The late addition of this proposed new theory would substantially prejudice defendant at a time long after discovery has closed. Plaintiff has known for more than a year (and before seeking leave to file his Second Amended Complaint) about Biogen’s access to NIH’s JCV antibody assay in 2005. Indeed, the report produced in January 2015 by plaintiffs own expert, Dr. Major, who led the laboratory that developed the JCV antibody assay, disclosed this information.
Even assuming plaintiff gets beyond the issues of prejudice and untimeliness, I deny plaintiff leave to amend because his amendment would be futile. In analyzing the question of futility, the issue is not whether there has been “futility in prior amendments,” as plaintiff argues at page 10 of his Memorandum on Law in Support of Plaintiff s Motion for Leave to Amend Second Amended Complaint.7 The issue is whether the new allegations would be sufficient to state a cause of action against defendants for failing to develop a commercially viable JCV antibody assay. Plaintiff cites no case to suggest the viability of such a novel cause of action. Plaintiff cites Cottam v. CVS Pharmacy, 436 Mass. 316 (2002), for the proposition that Massachusetts recognizes a cause of action based on a person’s voluntary assumption of a duty to render services to another, which may then be enforced if negligently performed. 436 Mass. at 323-24. Cottam involved a pharmacy’s choice to provide information to individual customers. It did not involve the development of a product that might be generally available in the market if its efficacy could be demonstrated and if the FDA approved it.
ORDER
Defendants’ Joint Motion for Summary Judgment (Docket #66) is ALLOWED. Plaintiffs Motion for Leave to Amend Second Amended Complaint (Docket #64) is DENIED. Judgment shall enter for defendants accordingly.

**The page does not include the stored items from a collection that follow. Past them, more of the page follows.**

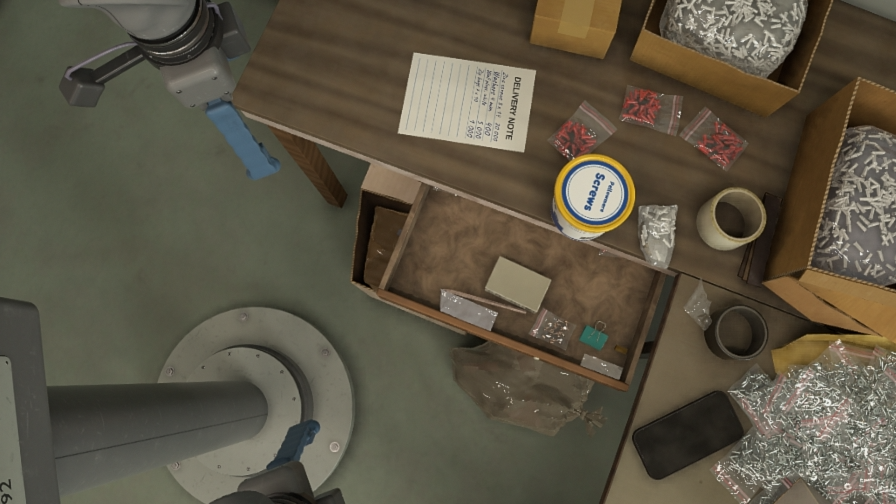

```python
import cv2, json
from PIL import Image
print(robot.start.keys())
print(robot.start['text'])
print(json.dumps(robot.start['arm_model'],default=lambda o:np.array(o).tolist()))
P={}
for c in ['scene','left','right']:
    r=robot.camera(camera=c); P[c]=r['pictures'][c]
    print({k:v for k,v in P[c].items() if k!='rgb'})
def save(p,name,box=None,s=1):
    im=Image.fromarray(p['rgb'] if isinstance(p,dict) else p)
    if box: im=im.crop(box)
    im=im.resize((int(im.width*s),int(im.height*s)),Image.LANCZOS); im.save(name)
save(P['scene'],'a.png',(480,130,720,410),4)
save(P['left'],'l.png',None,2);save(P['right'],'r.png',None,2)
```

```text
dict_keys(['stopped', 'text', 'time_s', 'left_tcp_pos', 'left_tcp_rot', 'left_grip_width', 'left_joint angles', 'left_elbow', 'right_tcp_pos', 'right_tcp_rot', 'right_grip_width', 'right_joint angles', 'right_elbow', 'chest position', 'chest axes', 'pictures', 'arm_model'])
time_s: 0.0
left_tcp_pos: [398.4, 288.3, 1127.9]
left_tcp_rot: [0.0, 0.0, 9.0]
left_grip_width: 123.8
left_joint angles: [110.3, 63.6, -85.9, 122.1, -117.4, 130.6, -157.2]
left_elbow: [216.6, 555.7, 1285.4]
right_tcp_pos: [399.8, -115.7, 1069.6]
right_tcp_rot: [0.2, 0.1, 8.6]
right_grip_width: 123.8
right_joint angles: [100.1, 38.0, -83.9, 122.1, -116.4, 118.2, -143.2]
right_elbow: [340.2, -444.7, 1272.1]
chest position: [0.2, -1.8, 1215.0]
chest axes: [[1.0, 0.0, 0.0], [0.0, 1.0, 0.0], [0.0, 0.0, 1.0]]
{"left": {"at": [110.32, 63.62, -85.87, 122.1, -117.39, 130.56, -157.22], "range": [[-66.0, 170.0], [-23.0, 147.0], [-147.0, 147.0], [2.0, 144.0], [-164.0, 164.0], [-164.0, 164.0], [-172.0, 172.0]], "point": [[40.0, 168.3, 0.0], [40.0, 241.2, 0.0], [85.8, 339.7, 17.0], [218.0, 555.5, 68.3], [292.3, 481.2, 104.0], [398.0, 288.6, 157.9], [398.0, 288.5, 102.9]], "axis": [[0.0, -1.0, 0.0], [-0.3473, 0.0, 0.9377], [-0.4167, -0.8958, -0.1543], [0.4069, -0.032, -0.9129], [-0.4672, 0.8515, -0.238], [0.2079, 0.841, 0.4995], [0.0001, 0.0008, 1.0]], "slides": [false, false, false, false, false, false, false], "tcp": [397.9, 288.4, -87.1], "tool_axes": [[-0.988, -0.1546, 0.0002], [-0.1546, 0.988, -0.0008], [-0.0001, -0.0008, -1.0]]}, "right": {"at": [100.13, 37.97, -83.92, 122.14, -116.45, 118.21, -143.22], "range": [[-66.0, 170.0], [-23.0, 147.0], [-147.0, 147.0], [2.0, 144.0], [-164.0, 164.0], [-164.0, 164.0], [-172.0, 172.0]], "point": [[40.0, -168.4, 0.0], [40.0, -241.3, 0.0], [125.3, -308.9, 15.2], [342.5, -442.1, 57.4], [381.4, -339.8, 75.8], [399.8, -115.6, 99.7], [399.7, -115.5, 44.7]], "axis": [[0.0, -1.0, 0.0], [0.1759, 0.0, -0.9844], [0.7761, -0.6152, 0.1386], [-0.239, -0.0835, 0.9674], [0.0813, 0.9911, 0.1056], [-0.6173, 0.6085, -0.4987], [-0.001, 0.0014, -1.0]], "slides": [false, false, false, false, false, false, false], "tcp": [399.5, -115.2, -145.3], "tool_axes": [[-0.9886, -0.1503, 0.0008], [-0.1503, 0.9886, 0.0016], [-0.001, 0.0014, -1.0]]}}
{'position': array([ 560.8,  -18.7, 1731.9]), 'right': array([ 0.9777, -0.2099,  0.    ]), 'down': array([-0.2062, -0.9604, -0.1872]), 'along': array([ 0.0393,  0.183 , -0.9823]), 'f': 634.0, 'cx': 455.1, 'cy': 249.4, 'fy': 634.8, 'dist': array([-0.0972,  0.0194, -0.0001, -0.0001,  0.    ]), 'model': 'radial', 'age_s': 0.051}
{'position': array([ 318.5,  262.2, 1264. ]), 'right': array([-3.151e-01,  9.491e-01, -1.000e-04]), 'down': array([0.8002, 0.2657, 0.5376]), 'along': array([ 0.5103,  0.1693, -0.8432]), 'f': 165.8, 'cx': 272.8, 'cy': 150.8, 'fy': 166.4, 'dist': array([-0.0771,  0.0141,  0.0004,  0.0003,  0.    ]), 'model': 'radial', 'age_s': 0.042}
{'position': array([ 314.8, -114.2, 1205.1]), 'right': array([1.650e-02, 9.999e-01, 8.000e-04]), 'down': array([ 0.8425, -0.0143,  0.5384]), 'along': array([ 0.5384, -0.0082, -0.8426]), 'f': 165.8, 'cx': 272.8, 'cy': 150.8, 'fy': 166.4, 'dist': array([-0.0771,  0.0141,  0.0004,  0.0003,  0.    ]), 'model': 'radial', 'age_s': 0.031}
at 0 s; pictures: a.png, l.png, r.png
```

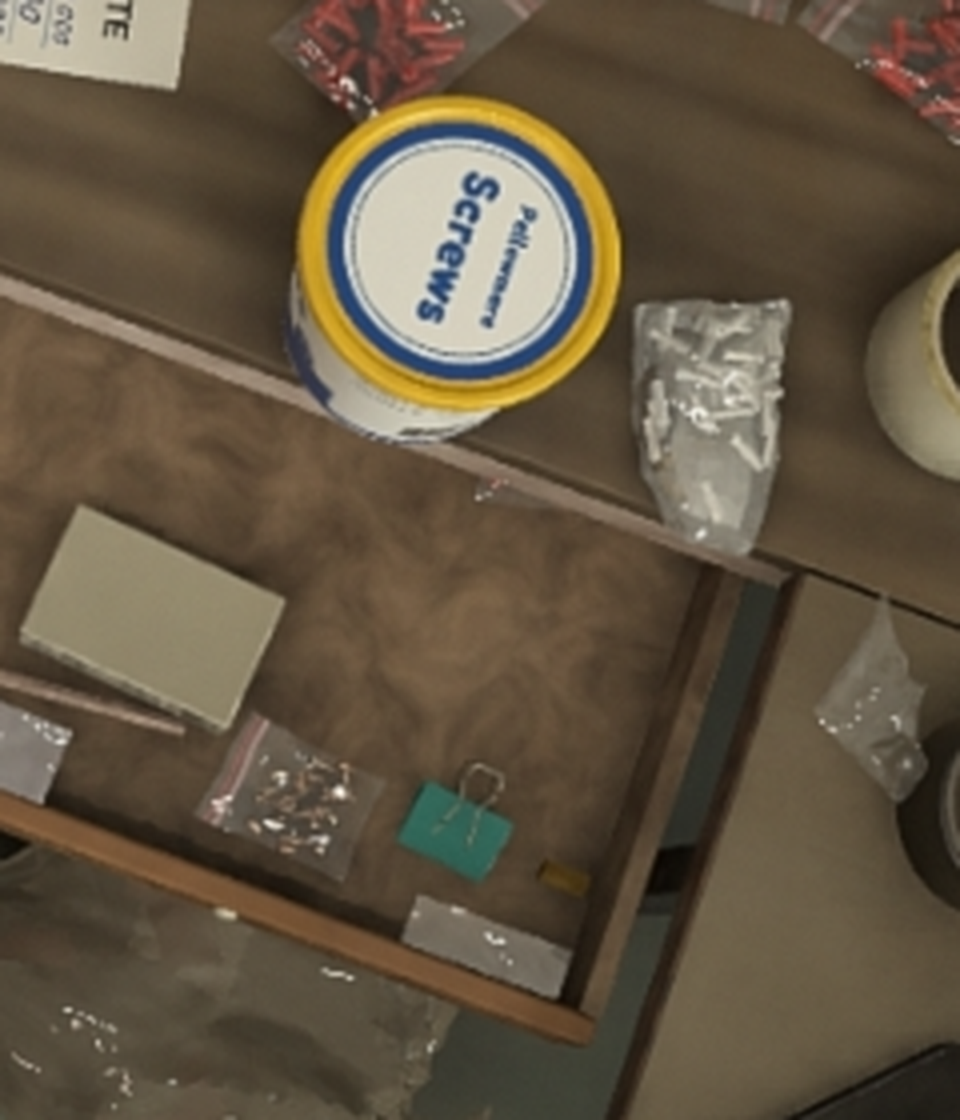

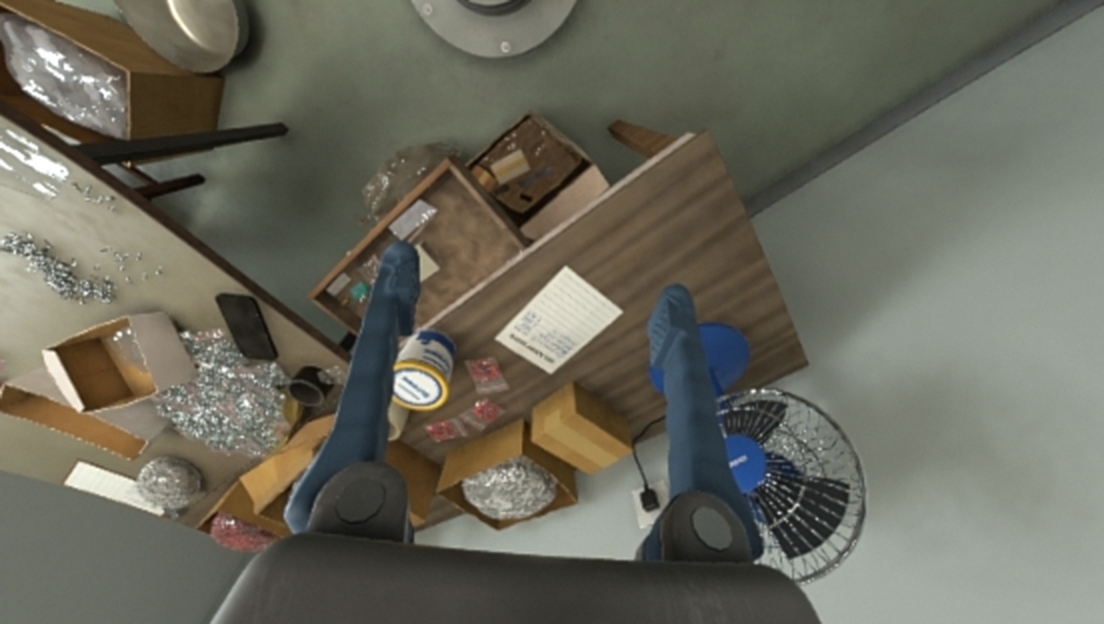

The parties dispute the state of the research about the precise percentage of the population that had been exposed to JCV at the time Dr. Guttman prescribed Tysabri for Mrs. Gentile. This dispute is not material to my analysis.
In April 2005, Biogen announced that a third clinical trial patient had developed PML. This patient, who was treated in Belgium, had been prescribed Tysabri to treat Crohn’s disease.

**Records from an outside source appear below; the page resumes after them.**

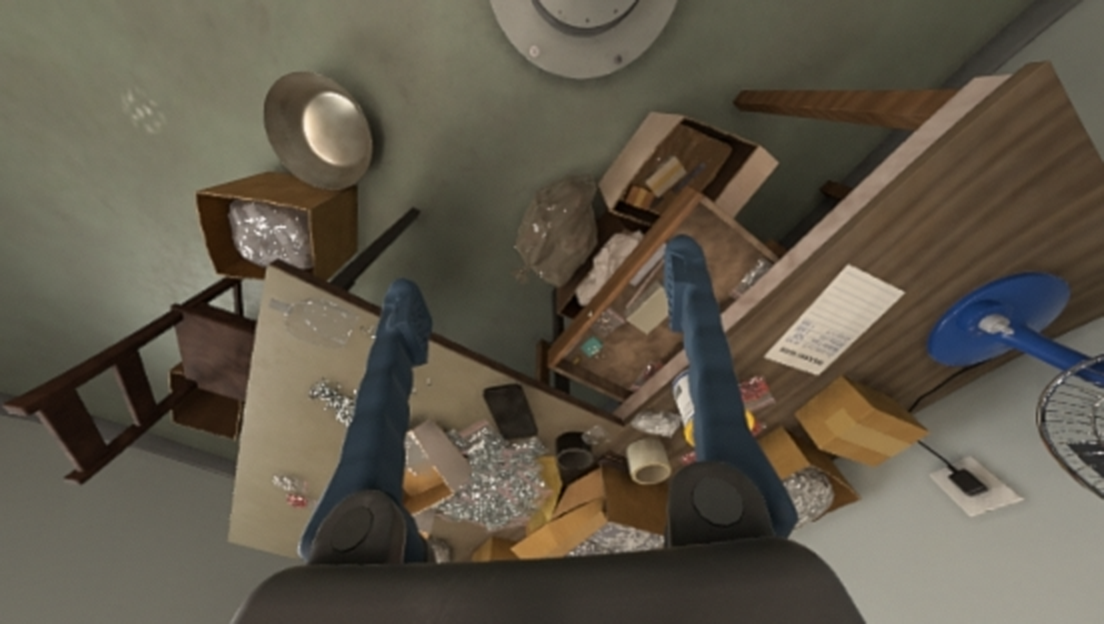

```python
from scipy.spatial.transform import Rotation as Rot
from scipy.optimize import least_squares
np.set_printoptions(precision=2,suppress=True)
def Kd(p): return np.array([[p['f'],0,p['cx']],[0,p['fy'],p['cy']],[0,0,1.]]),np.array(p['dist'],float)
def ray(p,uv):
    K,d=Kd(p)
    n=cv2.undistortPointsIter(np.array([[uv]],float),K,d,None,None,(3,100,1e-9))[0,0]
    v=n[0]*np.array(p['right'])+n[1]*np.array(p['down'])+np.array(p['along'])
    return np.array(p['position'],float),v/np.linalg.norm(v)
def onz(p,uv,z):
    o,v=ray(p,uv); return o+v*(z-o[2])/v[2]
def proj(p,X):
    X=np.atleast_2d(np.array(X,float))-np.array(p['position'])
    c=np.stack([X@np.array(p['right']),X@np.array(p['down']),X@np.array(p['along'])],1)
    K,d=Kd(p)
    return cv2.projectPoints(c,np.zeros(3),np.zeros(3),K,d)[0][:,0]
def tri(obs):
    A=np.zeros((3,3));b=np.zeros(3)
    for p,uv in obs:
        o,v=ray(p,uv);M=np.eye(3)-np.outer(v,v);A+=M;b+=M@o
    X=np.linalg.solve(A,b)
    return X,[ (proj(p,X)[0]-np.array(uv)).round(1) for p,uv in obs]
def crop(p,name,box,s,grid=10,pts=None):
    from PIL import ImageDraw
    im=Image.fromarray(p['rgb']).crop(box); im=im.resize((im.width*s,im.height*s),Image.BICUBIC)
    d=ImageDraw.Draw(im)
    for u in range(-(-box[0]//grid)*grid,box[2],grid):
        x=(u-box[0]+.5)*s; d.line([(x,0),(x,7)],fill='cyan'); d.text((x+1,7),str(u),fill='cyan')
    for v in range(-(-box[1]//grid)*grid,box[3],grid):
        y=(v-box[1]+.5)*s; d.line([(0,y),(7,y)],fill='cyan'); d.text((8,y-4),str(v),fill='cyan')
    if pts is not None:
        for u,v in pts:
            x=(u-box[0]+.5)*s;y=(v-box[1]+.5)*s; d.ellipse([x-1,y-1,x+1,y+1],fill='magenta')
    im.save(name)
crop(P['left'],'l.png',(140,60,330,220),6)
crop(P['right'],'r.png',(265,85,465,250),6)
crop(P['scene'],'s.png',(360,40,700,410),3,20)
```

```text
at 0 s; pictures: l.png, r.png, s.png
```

Plaintiff also argues defendants voluntarily assumed and breached a duty to develop and commercialize a JCV antibody assay. Because plaintiff did not assert this claim in his complaint, I do not consider it. But see, infra, at 20-21.

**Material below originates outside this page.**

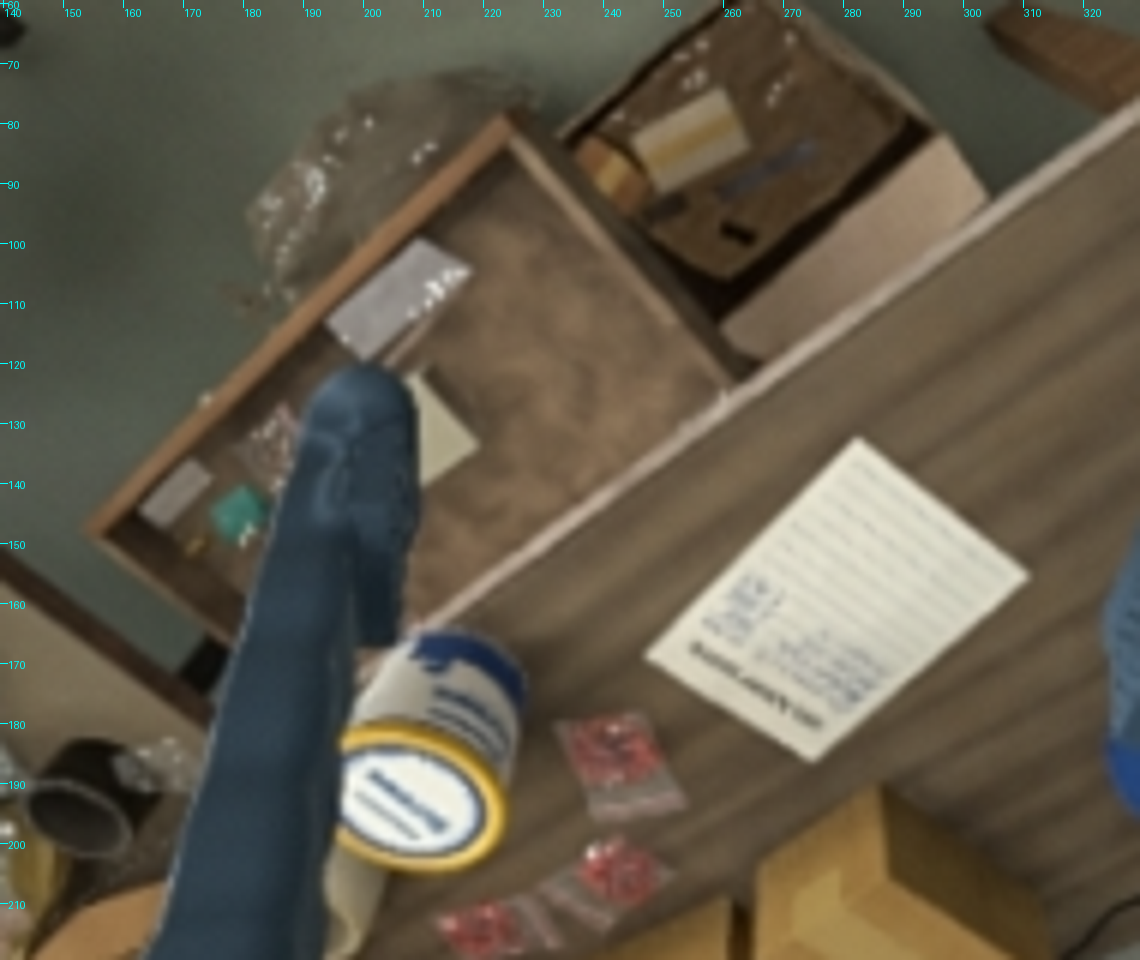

Although I apply New York law, plaintiff does not provide, nor was I able to find, any New York case support for his argument.
See also Memorandum on Law in Support of Plaintiffs Motion for Leave to Amend Second Amended Complaint at 10-11 (“Therefore, the Court should not find that Plaintiffs Motion is based on any undue delay, bad faith, or the futility of any prior amendments." (Emphasis added)).